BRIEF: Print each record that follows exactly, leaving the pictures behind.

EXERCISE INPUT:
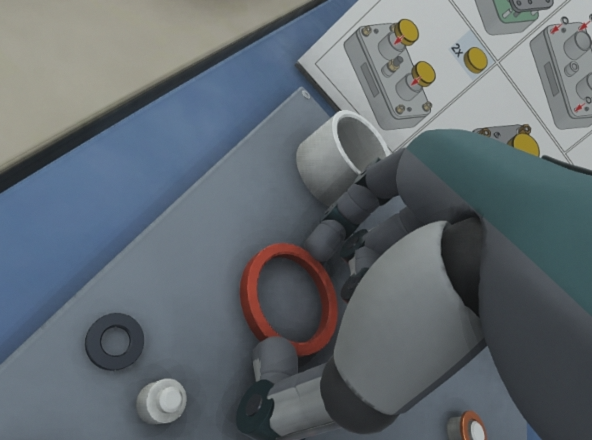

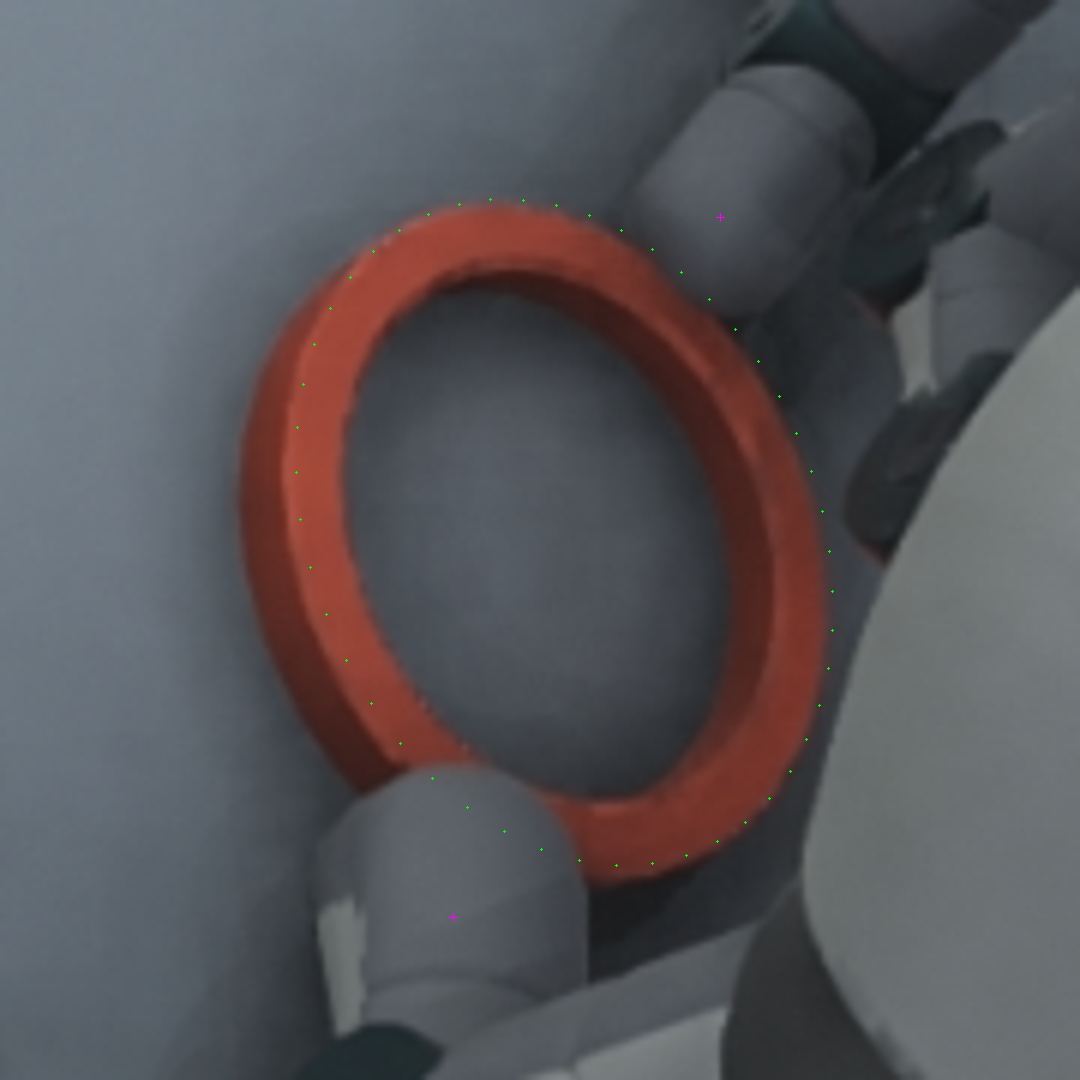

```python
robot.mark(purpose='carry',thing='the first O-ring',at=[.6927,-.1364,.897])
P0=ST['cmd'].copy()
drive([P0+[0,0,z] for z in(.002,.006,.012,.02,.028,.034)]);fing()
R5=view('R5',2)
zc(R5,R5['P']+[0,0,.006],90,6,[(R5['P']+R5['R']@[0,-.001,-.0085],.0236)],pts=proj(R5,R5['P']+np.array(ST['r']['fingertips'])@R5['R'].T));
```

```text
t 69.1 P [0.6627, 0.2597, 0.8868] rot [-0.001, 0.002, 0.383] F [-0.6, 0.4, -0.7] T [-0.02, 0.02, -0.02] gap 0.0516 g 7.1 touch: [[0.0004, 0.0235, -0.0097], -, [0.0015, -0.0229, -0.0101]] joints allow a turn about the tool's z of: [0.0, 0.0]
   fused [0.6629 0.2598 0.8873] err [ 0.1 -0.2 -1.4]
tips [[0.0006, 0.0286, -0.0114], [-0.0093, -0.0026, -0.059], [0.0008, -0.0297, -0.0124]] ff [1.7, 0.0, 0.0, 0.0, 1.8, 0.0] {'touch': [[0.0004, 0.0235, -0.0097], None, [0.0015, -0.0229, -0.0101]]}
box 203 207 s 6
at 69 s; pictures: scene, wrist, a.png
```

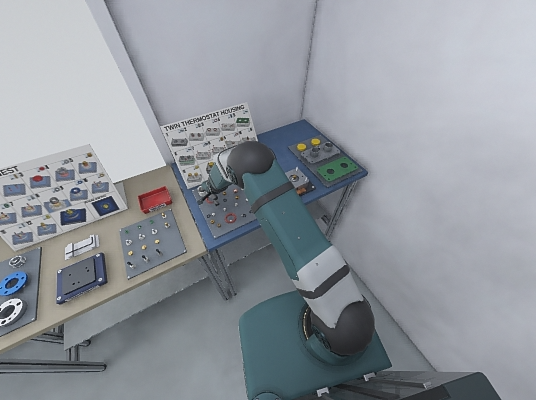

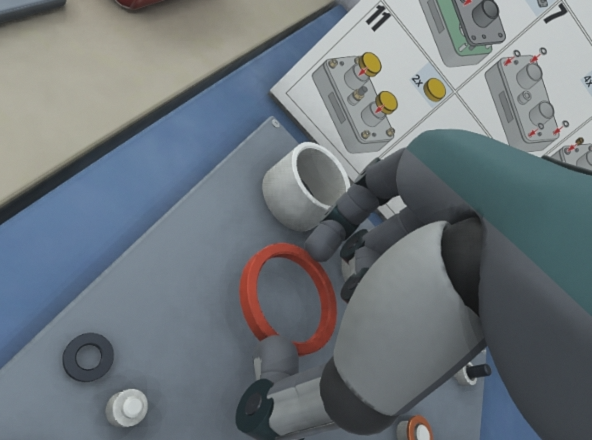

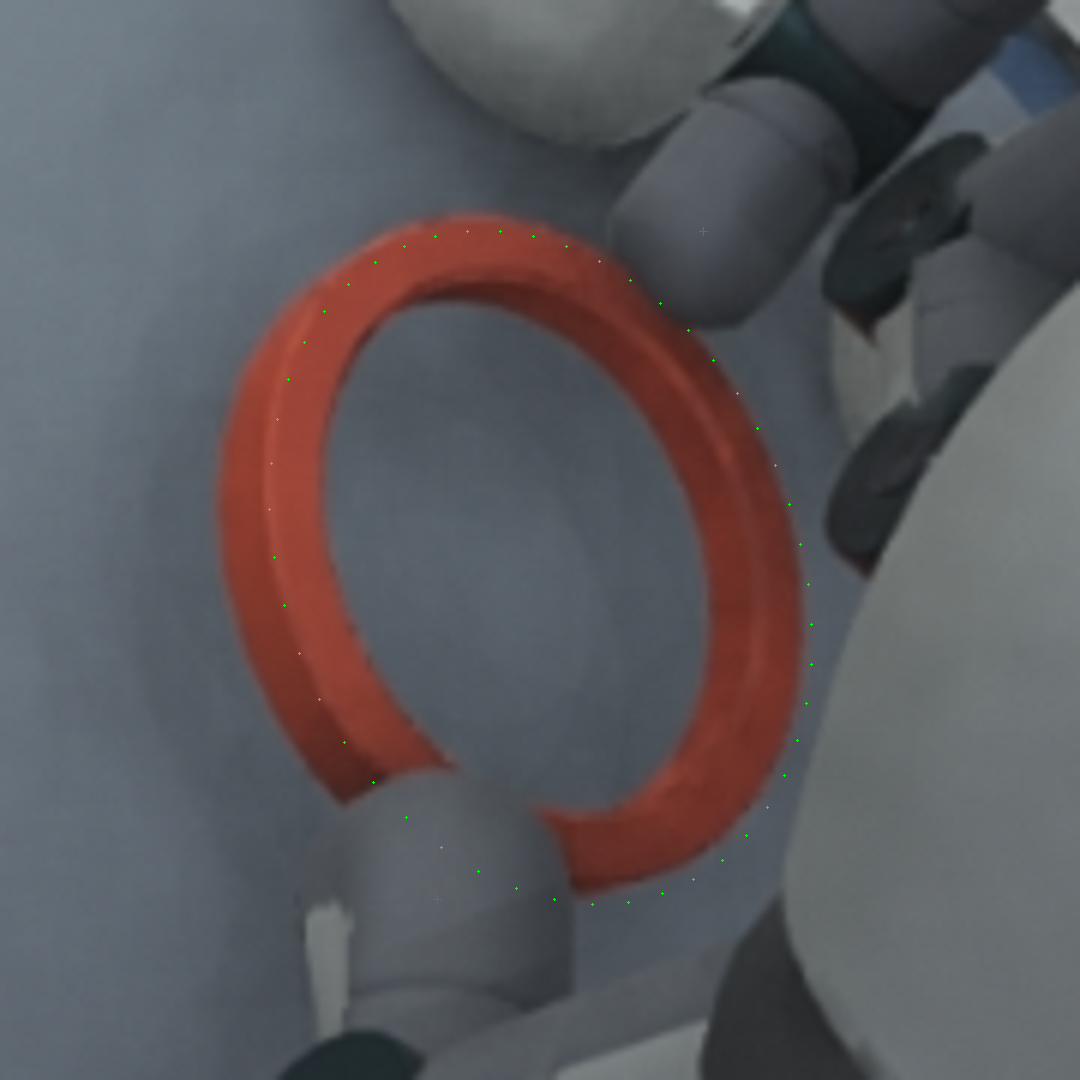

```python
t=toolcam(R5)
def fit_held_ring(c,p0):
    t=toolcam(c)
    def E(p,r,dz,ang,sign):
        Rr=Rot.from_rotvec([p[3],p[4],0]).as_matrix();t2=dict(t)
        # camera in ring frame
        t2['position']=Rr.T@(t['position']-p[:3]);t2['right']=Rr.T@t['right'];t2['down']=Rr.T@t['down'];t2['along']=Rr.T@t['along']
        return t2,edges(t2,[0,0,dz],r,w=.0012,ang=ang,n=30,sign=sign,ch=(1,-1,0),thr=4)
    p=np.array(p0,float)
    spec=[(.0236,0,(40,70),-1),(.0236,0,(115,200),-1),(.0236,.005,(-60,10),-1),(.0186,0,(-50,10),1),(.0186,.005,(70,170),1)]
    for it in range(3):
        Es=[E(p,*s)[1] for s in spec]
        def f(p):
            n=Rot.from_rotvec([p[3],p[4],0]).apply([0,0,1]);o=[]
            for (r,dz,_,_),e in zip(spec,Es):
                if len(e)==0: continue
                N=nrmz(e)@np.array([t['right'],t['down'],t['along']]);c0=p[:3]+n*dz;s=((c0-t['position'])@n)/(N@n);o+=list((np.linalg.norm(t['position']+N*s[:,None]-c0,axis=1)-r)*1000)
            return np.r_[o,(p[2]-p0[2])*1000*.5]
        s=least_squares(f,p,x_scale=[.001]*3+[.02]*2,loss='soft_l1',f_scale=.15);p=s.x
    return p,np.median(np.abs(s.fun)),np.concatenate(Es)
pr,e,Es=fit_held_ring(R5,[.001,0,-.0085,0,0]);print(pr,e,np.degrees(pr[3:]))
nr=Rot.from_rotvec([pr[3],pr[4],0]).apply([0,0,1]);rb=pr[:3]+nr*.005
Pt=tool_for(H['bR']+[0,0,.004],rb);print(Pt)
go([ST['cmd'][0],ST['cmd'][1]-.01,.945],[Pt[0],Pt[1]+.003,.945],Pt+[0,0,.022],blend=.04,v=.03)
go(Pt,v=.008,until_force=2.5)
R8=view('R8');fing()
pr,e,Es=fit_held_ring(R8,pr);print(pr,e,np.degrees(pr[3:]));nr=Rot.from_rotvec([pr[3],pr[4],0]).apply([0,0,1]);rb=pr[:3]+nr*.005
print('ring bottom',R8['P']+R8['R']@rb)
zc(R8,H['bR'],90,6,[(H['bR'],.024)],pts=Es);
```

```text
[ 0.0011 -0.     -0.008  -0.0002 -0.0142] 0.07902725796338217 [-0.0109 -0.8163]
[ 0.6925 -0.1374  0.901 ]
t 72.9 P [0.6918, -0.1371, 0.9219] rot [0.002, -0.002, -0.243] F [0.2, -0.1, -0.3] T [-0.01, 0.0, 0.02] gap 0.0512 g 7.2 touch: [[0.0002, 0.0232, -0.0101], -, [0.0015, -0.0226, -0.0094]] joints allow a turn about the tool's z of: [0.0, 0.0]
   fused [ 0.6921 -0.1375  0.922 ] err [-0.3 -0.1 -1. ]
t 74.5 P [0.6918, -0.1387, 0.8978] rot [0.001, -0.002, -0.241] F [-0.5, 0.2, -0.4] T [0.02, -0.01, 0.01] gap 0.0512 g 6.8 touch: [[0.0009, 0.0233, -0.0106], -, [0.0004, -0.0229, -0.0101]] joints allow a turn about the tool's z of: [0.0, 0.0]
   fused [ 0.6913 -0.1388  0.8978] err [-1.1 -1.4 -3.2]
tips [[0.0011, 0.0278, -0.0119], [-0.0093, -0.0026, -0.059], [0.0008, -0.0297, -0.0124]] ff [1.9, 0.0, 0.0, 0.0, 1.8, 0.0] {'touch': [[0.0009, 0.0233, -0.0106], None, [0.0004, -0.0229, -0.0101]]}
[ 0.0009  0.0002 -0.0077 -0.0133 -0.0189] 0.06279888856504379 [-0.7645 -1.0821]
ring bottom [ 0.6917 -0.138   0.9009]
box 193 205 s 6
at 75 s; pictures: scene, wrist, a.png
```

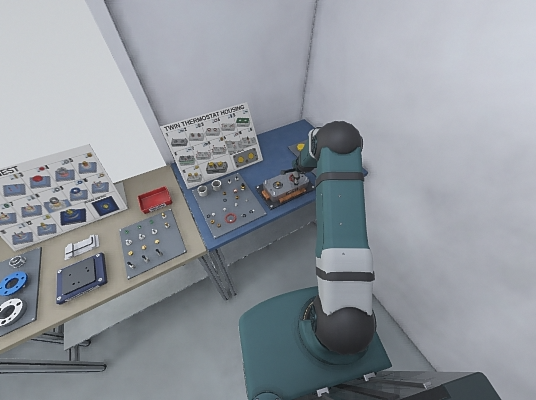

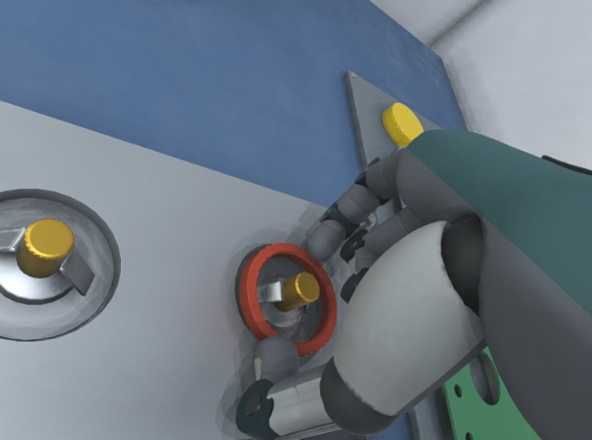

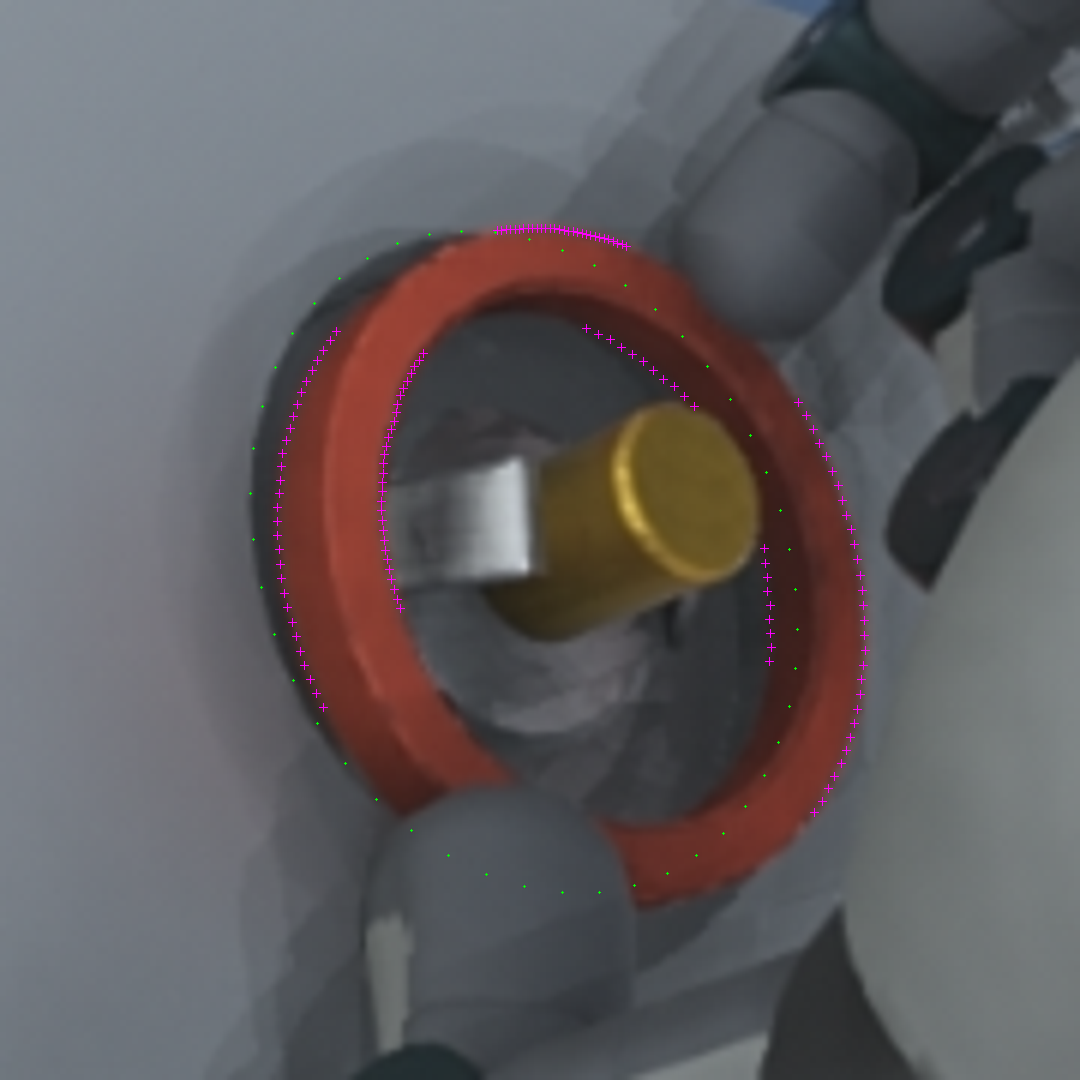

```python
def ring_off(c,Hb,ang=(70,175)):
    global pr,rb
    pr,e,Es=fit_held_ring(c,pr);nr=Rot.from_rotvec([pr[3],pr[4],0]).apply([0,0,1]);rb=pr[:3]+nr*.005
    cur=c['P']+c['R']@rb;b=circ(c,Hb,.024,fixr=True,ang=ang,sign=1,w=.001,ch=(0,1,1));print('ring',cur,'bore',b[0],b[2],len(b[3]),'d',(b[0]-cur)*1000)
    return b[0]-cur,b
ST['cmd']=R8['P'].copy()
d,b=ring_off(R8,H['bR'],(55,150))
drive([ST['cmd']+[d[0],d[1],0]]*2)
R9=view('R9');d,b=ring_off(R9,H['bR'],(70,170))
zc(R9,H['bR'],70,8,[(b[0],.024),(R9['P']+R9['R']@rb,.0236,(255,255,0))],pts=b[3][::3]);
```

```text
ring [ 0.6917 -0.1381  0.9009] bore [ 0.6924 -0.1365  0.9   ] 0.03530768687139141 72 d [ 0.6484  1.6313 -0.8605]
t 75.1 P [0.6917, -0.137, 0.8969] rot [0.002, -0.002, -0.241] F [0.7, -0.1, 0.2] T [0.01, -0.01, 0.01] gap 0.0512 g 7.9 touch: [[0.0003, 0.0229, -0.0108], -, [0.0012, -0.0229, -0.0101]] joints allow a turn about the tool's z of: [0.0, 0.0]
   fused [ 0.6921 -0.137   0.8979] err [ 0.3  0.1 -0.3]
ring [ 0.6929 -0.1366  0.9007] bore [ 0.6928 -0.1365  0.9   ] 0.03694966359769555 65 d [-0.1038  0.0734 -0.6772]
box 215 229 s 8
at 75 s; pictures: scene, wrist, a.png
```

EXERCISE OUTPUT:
```python
robot.mark(purpose='carry',thing='the first O-ring',at=[.6927,-.1364,.897])
P0=ST['cmd'].copy()
drive([P0+[0,0,z] for z in(.002,.006,.012,.02,.028,.034)]);fing()
R5=view('R5',2)
zc(R5,R5['P']+[0,0,.006],90,6,[(R5['P']+R5['R']@[0,-.001,-.0085],.0236)],pts=proj(R5,R5['P']+np.array(ST['r']['fingertips'])@R5['R'].T));
```

```text
t 69.1 P [0.6627, 0.2597, 0.8868] rot [-0.001, 0.002, 0.383] F [-0.6, 0.4, -0.7] T [-0.02, 0.02, -0.02] gap 0.0516 g 7.1 touch: [[0.0004, 0.0235, -0.0097], -, [0.0015, -0.0229, -0.0101]] joints allow a turn about the tool's z of: [0.0, 0.0]
   fused [0.6629 0.2598 0.8873] err [ 0.1 -0.2 -1.4]
tips [[0.0006, 0.0286, -0.0114], [-0.0093, -0.0026, -0.059], [0.0008, -0.0297, -0.0124]] ff [1.7, 0.0, 0.0, 0.0, 1.8, 0.0] {'touch': [[0.0004, 0.0235, -0.0097], None, [0.0015, -0.0229, -0.0101]]}
box 203 207 s 6
at 69 s; pictures: scene, wrist, a.png
```




```python
t=toolcam(R5)
def fit_held_ring(c,p0):
    t=toolcam(c)
    def E(p,r,dz,ang,sign):
        Rr=Rot.from_rotvec([p[3],p[4],0]).as_matrix();t2=dict(t)
        # camera in ring frame
        t2['position']=Rr.T@(t['position']-p[:3]);t2['right']=Rr.T@t['right'];t2['down']=Rr.T@t['down'];t2['along']=Rr.T@t['along']
        return t2,edges(t2,[0,0,dz],r,w=.0012,ang=ang,n=30,sign=sign,ch=(1,-1,0),thr=4)
    p=np.array(p0,float)
    spec=[(.0236,0,(40,70),-1),(.0236,0,(115,200),-1),(.0236,.005,(-60,10),-1),(.0186,0,(-50,10),1),(.0186,.005,(70,170),1)]
    for it in range(3):
        Es=[E(p,*s)[1] for s in spec]
        def f(p):
            n=Rot.from_rotvec([p[3],p[4],0]).apply([0,0,1]);o=[]
            for (r,dz,_,_),e in zip(spec,Es):
                if len(e)==0: continue
                N=nrmz(e)@np.array([t['right'],t['down'],t['along']]);c0=p[:3]+n*dz;s=((c0-t['position'])@n)/(N@n);o+=list((np.linalg.norm(t['position']+N*s[:,None]-c0,axis=1)-r)*1000)
            return np.r_[o,(p[2]-p0[2])*1000*.5]
        s=least_squares(f,p,x_scale=[.001]*3+[.02]*2,loss='soft_l1',f_scale=.15);p=s.x
    return p,np.median(np.abs(s.fun)),np.concatenate(Es)
pr,e,Es=fit_held_ring(R5,[.001,0,-.0085,0,0]);print(pr,e,np.degrees(pr[3:]))
nr=Rot.from_rotvec([pr[3],pr[4],0]).apply([0,0,1]);rb=pr[:3]+nr*.005
Pt=tool_for(H['bR']+[0,0,.004],rb);print(Pt)
go([ST['cmd'][0],ST['cmd'][1]-.01,.945],[Pt[0],Pt[1]+.003,.945],Pt+[0,0,.022],blend=.04,v=.03)
go(Pt,v=.008,until_force=2.5)
R8=view('R8');fing()
pr,e,Es=fit_held_ring(R8,pr);print(pr,e,np.degrees(pr[3:]));nr=Rot.from_rotvec([pr[3],pr[4],0]).apply([0,0,1]);rb=pr[:3]+nr*.005
print('ring bottom',R8['P']+R8['R']@rb)
zc(R8,H['bR'],90,6,[(H['bR'],.024)],pts=Es);
```

```text
[ 0.0011 -0.     -0.008  -0.0002 -0.0142] 0.07902725796338217 [-0.0109 -0.8163]
[ 0.6925 -0.1374  0.901 ]
t 72.9 P [0.6918, -0.1371, 0.9219] rot [0.002, -0.002, -0.243] F [0.2, -0.1, -0.3] T [-0.01, 0.0, 0.02] gap 0.0512 g 7.2 touch: [[0.0002, 0.0232, -0.0101], -, [0.0015, -0.0226, -0.0094]] joints allow a turn about the tool's z of: [0.0, 0.0]
   fused [ 0.6921 -0.1375  0.922 ] err [-0.3 -0.1 -1. ]
t 74.5 P [0.6918, -0.1387, 0.8978] rot [0.001, -0.002, -0.241] F [-0.5, 0.2, -0.4] T [0.02, -0.01, 0.01] gap 0.0512 g 6.8 touch: [[0.0009, 0.0233, -0.0106], -, [0.0004, -0.0229, -0.0101]] joints allow a turn about the tool's z of: [0.0, 0.0]
   fused [ 0.6913 -0.1388  0.8978] err [-1.1 -1.4 -3.2]
tips [[0.0011, 0.0278, -0.0119], [-0.0093, -0.0026, -0.059], [0.0008, -0.0297, -0.0124]] ff [1.9, 0.0, 0.0, 0.0, 1.8, 0.0] {'touch': [[0.0009, 0.0233, -0.0106], None, [0.0004, -0.0229, -0.0101]]}
[ 0.0009  0.0002 -0.0077 -0.0133 -0.0189] 0.06279888856504379 [-0.7645 -1.0821]
ring bottom [ 0.6917 -0.138   0.9009]
box 193 205 s 6
at 75 s; pictures: scene, wrist, a.png
```




```python
def ring_off(c,Hb,ang=(70,175)):
    global pr,rb
    pr,e,Es=fit_held_ring(c,pr);nr=Rot.from_rotvec([pr[3],pr[4],0]).apply([0,0,1]);rb=pr[:3]+nr*.005
    cur=c['P']+c['R']@rb;b=circ(c,Hb,.024,fixr=True,ang=ang,sign=1,w=.001,ch=(0,1,1));print('ring',cur,'bore',b[0],b[2],len(b[3]),'d',(b[0]-cur)*1000)
    return b[0]-cur,b
ST['cmd']=R8['P'].copy()
d,b=ring_off(R8,H['bR'],(55,150))
drive([ST['cmd']+[d[0],d[1],0]]*2)
R9=view('R9');d,b=ring_off(R9,H['bR'],(70,170))
zc(R9,H['bR'],70,8,[(b[0],.024),(R9['P']+R9['R']@rb,.0236,(255,255,0))],pts=b[3][::3]);
```

```text
ring [ 0.6917 -0.1381  0.9009] bore [ 0.6924 -0.1365  0.9   ] 0.03530768687139141 72 d [ 0.6484  1.6313 -0.8605]
t 75.1 P [0.6917, -0.137, 0.8969] rot [0.002, -0.002, -0.241] F [0.7, -0.1, 0.2] T [0.01, -0.01, 0.01] gap 0.0512 g 7.9 touch: [[0.0003, 0.0229, -0.0108], -, [0.0012, -0.0229, -0.0101]] joints allow a turn about the tool's z of: [0.0, 0.0]
   fused [ 0.6921 -0.137   0.8979] err [ 0.3  0.1 -0.3]
ring [ 0.6929 -0.1366  0.9007] bore [ 0.6928 -0.1365  0.9   ] 0.03694966359769555 65 d [-0.1038  0.0734 -0.6772]
box 215 229 s 8
at 75 s; pictures: scene, wrist, a.png
```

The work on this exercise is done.